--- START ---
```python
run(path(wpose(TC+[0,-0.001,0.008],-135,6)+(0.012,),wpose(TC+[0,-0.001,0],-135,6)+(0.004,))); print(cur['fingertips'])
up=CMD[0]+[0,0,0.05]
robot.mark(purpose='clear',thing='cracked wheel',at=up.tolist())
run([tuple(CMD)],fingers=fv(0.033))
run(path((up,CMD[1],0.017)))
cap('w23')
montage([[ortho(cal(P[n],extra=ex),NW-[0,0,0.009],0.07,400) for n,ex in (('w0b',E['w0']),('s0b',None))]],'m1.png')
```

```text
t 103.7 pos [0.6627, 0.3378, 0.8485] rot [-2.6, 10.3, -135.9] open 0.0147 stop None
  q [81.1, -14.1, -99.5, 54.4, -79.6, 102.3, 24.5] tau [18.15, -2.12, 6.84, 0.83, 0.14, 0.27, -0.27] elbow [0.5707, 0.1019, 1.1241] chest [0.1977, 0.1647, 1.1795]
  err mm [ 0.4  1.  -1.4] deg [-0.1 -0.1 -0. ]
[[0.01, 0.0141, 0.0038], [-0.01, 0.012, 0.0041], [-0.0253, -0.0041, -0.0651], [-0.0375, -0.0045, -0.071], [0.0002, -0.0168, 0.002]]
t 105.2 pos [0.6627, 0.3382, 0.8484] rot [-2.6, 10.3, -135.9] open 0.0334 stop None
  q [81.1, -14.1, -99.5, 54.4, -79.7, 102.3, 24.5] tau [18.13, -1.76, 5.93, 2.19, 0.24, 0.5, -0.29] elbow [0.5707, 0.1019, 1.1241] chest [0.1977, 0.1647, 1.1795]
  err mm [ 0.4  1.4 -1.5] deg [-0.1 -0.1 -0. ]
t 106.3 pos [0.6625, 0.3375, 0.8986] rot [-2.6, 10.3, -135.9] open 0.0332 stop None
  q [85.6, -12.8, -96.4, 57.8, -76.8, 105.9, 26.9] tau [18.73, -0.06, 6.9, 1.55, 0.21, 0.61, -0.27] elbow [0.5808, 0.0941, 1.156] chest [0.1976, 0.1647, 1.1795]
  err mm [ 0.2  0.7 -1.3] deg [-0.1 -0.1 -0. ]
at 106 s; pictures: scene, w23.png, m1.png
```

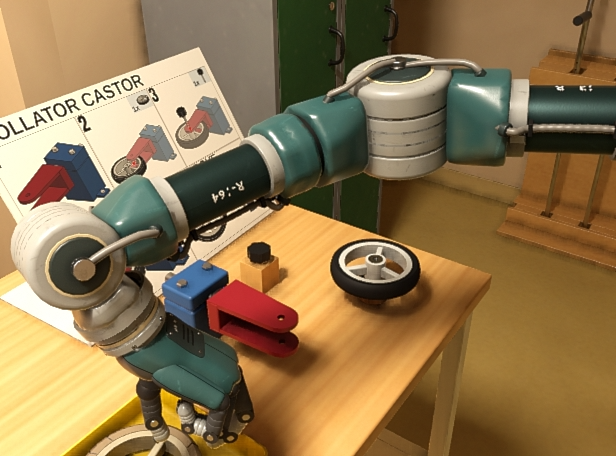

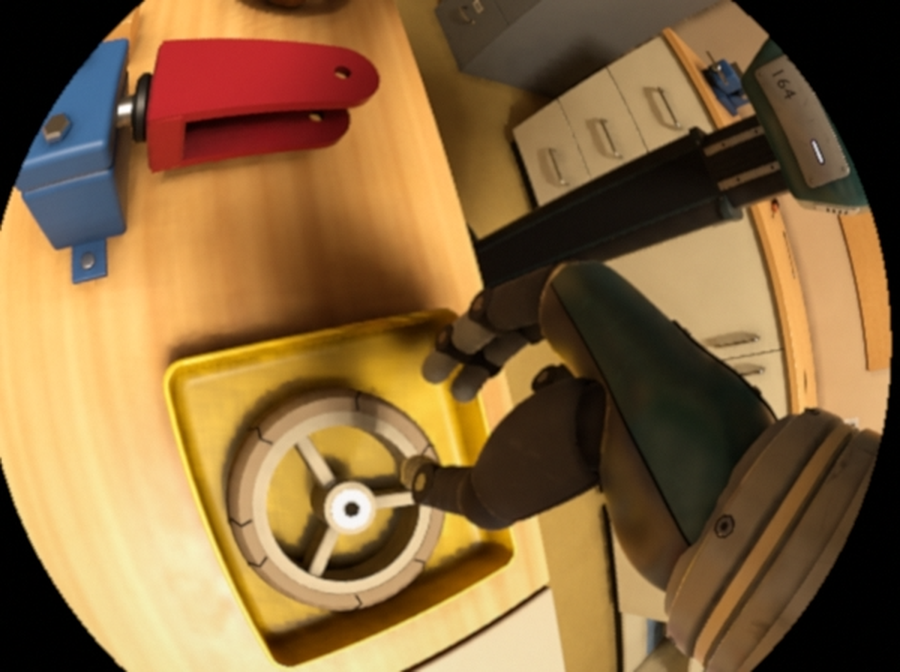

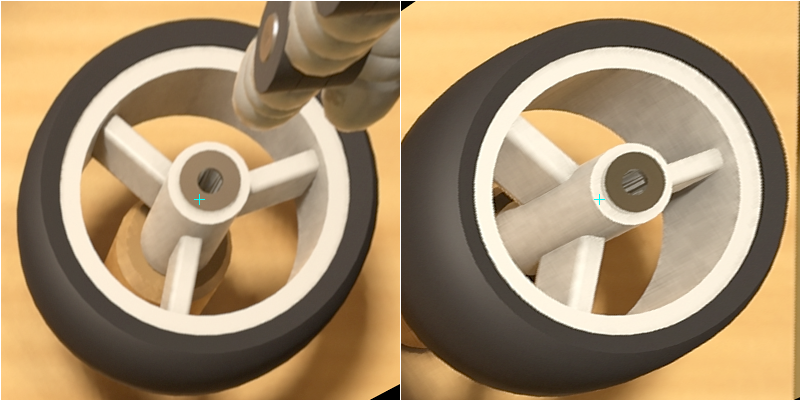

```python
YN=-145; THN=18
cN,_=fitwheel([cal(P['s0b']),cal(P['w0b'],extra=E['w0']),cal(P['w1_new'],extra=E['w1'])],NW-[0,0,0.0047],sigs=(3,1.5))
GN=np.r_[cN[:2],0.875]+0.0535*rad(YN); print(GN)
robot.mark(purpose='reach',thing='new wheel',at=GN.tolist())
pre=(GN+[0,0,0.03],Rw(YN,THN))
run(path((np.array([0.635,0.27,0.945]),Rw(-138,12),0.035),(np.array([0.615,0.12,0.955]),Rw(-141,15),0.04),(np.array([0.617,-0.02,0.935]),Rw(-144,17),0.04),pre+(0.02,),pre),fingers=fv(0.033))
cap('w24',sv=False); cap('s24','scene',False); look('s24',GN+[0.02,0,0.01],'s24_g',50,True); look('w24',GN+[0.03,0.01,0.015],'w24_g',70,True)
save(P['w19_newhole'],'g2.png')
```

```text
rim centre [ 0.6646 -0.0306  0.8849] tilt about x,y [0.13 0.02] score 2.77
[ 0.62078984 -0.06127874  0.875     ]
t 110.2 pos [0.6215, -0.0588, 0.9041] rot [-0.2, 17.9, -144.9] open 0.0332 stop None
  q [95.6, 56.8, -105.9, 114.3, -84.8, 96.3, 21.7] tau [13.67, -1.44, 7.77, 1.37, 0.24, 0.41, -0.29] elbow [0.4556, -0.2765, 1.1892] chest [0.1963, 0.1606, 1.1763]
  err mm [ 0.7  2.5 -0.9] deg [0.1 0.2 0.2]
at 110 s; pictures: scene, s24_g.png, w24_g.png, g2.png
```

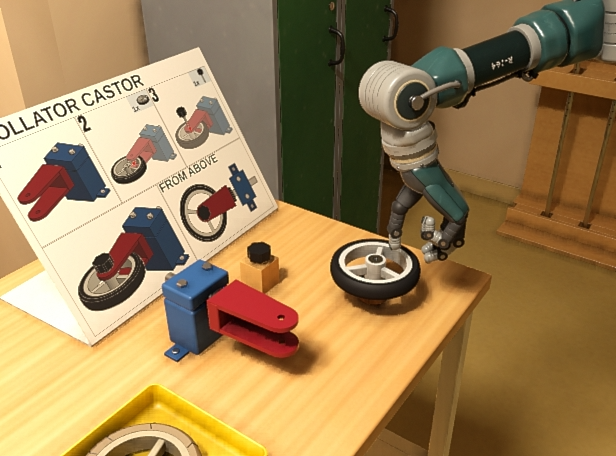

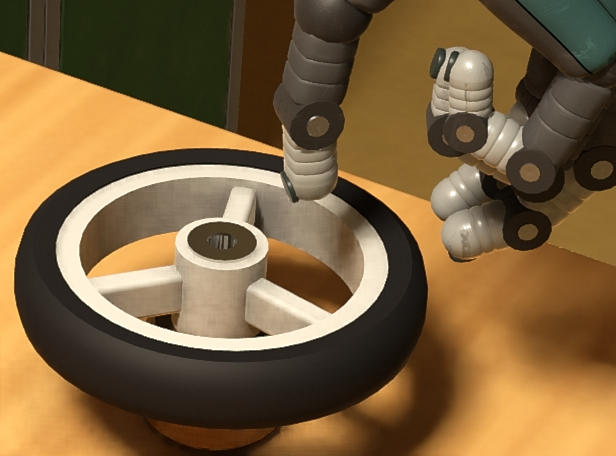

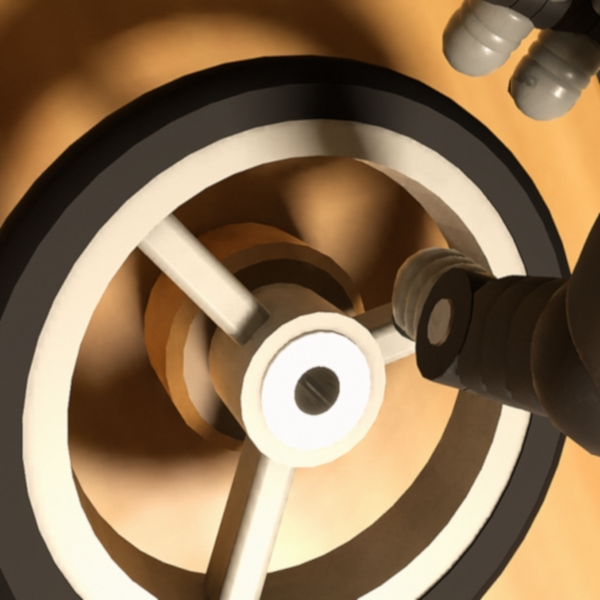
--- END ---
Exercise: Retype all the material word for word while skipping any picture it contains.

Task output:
```python
run(path(wpose(TC+[0,-0.001,0.008],-135,6)+(0.012,),wpose(TC+[0,-0.001,0],-135,6)+(0.004,))); print(cur['fingertips'])
up=CMD[0]+[0,0,0.05]
robot.mark(purpose='clear',thing='cracked wheel',at=up.tolist())
run([tuple(CMD)],fingers=fv(0.033))
run(path((up,CMD[1],0.017)))
cap('w23')
montage([[ortho(cal(P[n],extra=ex),NW-[0,0,0.009],0.07,400) for n,ex in (('w0b',E['w0']),('s0b',None))]],'m1.png')
```

```text
t 103.7 pos [0.6627, 0.3378, 0.8485] rot [-2.6, 10.3, -135.9] open 0.0147 stop None
  q [81.1, -14.1, -99.5, 54.4, -79.6, 102.3, 24.5] tau [18.15, -2.12, 6.84, 0.83, 0.14, 0.27, -0.27] elbow [0.5707, 0.1019, 1.1241] chest [0.1977, 0.1647, 1.1795]
  err mm [ 0.4  1.  -1.4] deg [-0.1 -0.1 -0. ]
[[0.01, 0.0141, 0.0038], [-0.01, 0.012, 0.0041], [-0.0253, -0.0041, -0.0651], [-0.0375, -0.0045, -0.071], [0.0002, -0.0168, 0.002]]
t 105.2 pos [0.6627, 0.3382, 0.8484] rot [-2.6, 10.3, -135.9] open 0.0334 stop None
  q [81.1, -14.1, -99.5, 54.4, -79.7, 102.3, 24.5] tau [18.13, -1.76, 5.93, 2.19, 0.24, 0.5, -0.29] elbow [0.5707, 0.1019, 1.1241] chest [0.1977, 0.1647, 1.1795]
  err mm [ 0.4  1.4 -1.5] deg [-0.1 -0.1 -0. ]
t 106.3 pos [0.6625, 0.3375, 0.8986] rot [-2.6, 10.3, -135.9] open 0.0332 stop None
  q [85.6, -12.8, -96.4, 57.8, -76.8, 105.9, 26.9] tau [18.73, -0.06, 6.9, 1.55, 0.21, 0.61, -0.27] elbow [0.5808, 0.0941, 1.156] chest [0.1976, 0.1647, 1.1795]
  err mm [ 0.2  0.7 -1.3] deg [-0.1 -0.1 -0. ]
at 106 s; pictures: scene, w23.png, m1.png
```




```python
YN=-145; THN=18
cN,_=fitwheel([cal(P['s0b']),cal(P['w0b'],extra=E['w0']),cal(P['w1_new'],extra=E['w1'])],NW-[0,0,0.0047],sigs=(3,1.5))
GN=np.r_[cN[:2],0.875]+0.0535*rad(YN); print(GN)
robot.mark(purpose='reach',thing='new wheel',at=GN.tolist())
pre=(GN+[0,0,0.03],Rw(YN,THN))
run(path((np.array([0.635,0.27,0.945]),Rw(-138,12),0.035),(np.array([0.615,0.12,0.955]),Rw(-141,15),0.04),(np.array([0.617,-0.02,0.935]),Rw(-144,17),0.04),pre+(0.02,),pre),fingers=fv(0.033))
cap('w24',sv=False); cap('s24','scene',False); look('s24',GN+[0.02,0,0.01],'s24_g',50,True); look('w24',GN+[0.03,0.01,0.015],'w24_g',70,True)
save(P['w19_newhole'],'g2.png')
```

```text
rim centre [ 0.6646 -0.0306  0.8849] tilt about x,y [0.13 0.02] score 2.77
[ 0.62078984 -0.06127874  0.875     ]
t 110.2 pos [0.6215, -0.0588, 0.9041] rot [-0.2, 17.9, -144.9] open 0.0332 stop None
  q [95.6, 56.8, -105.9, 114.3, -84.8, 96.3, 21.7] tau [13.67, -1.44, 7.77, 1.37, 0.24, 0.41, -0.29] elbow [0.4556, -0.2765, 1.1892] chest [0.1963, 0.1606, 1.1763]
  err mm [ 0.7  2.5 -0.9] deg [0.1 0.2 0.2]
at 110 s; pictures: scene, s24_g.png, w24_g.png, g2.png
```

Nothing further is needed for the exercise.